Un decreto ad personam (o meglio contra personam) che non soddisfa nessuna delle condizioni previste dalla normativa europea per impedire la coltivazione di un Ogm già autorizzato in sede europea. Fa invece riferimento, per negare l’autorizzazione, ad aspetti di coesistenza, che come già ricordato nella sentenza del consiglio di stato, non costituiscono un motivo valido per vietare l’autorizzazione. In più il decreto non è stato inoltrato alla Commissione Europea, forse per evitare una bocciatura immediata, e una figuraccia, visto che è palesemente in contrasto con la normativa europea.

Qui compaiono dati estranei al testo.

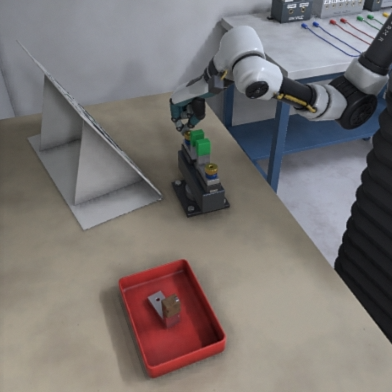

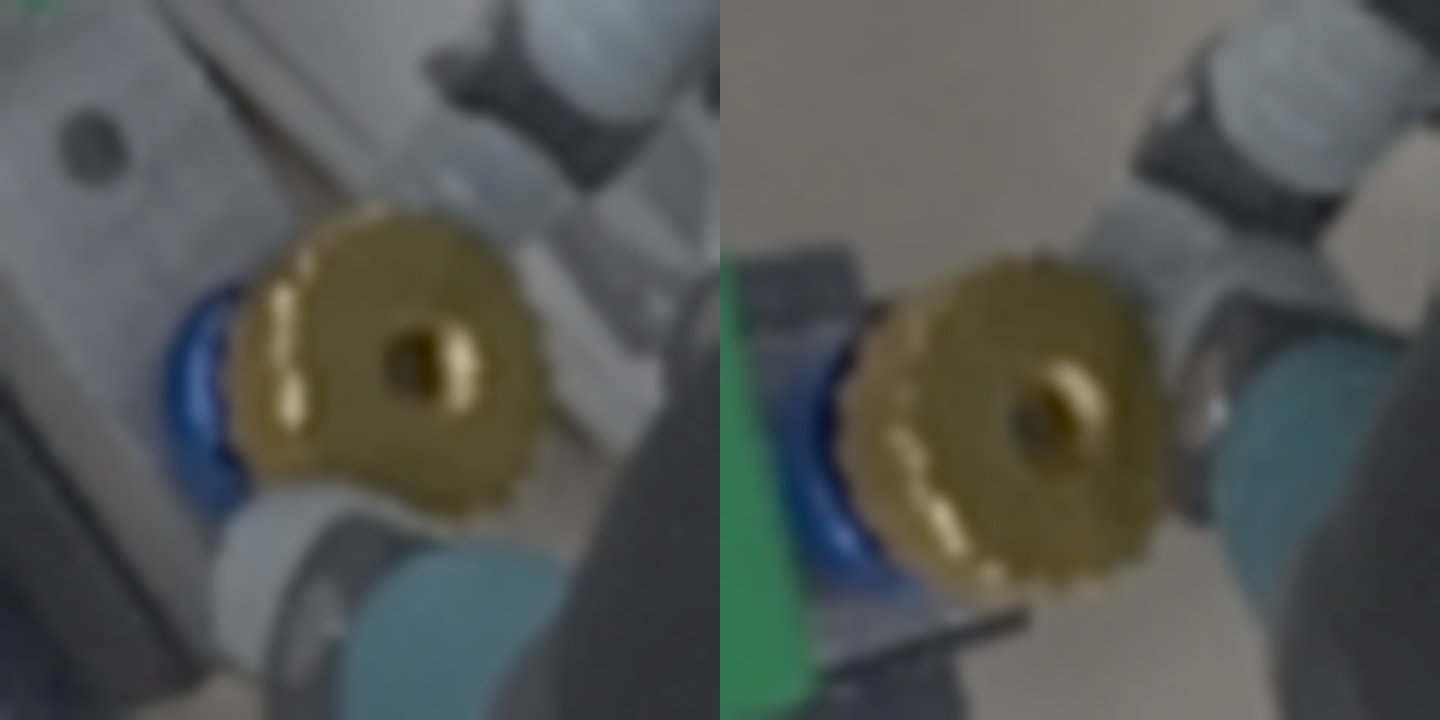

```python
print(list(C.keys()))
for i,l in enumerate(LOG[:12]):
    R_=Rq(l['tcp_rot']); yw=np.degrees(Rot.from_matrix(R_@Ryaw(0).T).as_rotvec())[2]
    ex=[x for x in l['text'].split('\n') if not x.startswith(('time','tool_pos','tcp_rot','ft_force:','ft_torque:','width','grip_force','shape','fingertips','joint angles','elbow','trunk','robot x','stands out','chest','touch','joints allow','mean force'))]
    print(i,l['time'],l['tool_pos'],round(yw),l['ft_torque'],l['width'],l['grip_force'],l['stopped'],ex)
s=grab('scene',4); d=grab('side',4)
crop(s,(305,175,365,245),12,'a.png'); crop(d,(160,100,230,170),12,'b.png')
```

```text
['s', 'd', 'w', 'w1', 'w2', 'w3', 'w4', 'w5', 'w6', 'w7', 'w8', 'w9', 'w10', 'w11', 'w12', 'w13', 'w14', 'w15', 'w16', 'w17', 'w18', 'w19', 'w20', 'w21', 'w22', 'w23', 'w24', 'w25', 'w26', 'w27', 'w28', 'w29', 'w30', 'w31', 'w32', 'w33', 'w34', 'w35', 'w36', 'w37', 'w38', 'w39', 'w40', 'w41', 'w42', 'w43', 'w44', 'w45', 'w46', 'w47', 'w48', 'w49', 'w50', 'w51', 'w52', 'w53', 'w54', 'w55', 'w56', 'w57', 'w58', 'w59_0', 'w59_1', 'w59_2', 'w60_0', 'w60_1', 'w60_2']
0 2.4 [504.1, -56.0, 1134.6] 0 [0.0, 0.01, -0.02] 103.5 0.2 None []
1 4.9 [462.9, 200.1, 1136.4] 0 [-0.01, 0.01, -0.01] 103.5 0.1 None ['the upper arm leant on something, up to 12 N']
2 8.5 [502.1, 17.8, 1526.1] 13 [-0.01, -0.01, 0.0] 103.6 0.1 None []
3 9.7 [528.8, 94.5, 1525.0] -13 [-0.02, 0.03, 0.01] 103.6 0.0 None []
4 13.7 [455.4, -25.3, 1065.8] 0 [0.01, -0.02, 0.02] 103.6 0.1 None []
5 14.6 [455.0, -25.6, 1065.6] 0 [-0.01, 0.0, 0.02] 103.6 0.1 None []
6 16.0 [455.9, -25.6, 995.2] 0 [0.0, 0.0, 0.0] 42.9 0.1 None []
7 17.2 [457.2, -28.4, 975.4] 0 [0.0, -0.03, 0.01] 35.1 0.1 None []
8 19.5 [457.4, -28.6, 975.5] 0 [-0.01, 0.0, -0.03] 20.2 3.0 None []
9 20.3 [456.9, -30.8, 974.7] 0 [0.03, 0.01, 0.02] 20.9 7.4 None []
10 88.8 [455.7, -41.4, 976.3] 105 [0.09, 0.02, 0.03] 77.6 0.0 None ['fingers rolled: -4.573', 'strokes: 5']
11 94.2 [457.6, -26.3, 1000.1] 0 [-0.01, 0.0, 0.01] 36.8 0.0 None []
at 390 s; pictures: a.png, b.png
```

Ora il ginepraio legale è questo: il decreto “ad personam” ha negato l’autorizzazione all’azienda di Silvano Dalla Libera, ma non a Giorgio Fidenato che, forte della sentenza del Consiglio di Stato, ritiene in suo diritto seminare un mais già regolarmente approvato nell’Unione Europea. Vedremo come evolverà la faccenda nei prossimi mesi. La Commissione Europea presenterà una nuova proposta di regolamentazione degli Ogm nei prossimi mesi che potrà cambiare la cornice giuridica, ma per ora le regole sono queste.

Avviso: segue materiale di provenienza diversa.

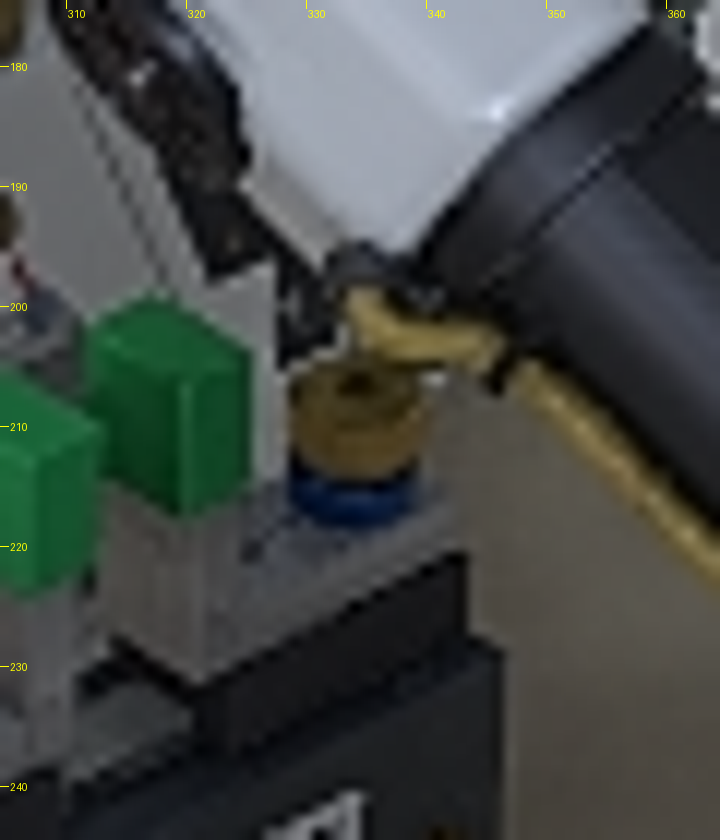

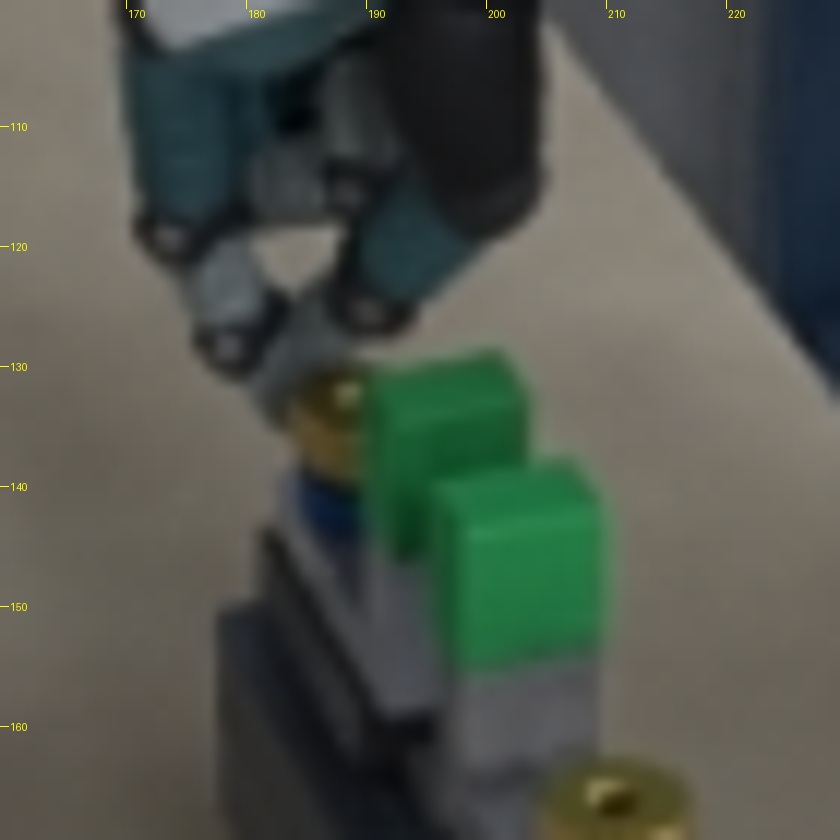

Una cosa è certa: chi parla di legalità dovrebbe, quanto meno, conoscere le leggi. Quelle dell’Europa di cui, volenti o nolenti, facciamo parte e siamo tenuti a rispettare, anche se non piacciono. E’ triste constatare che a parole sono tutti europeisti e paladini della legalità, salvo poi scoprire a posteriori (sia che si tratti di frittura di pesciolini, di età pensionabile per le donne o di Ogm) che le regole che ci sono (e che sono decise a Bruxelles spesso nella totale assenza di rappresentanti italiani) non ci piacciono. Troppo comodo così.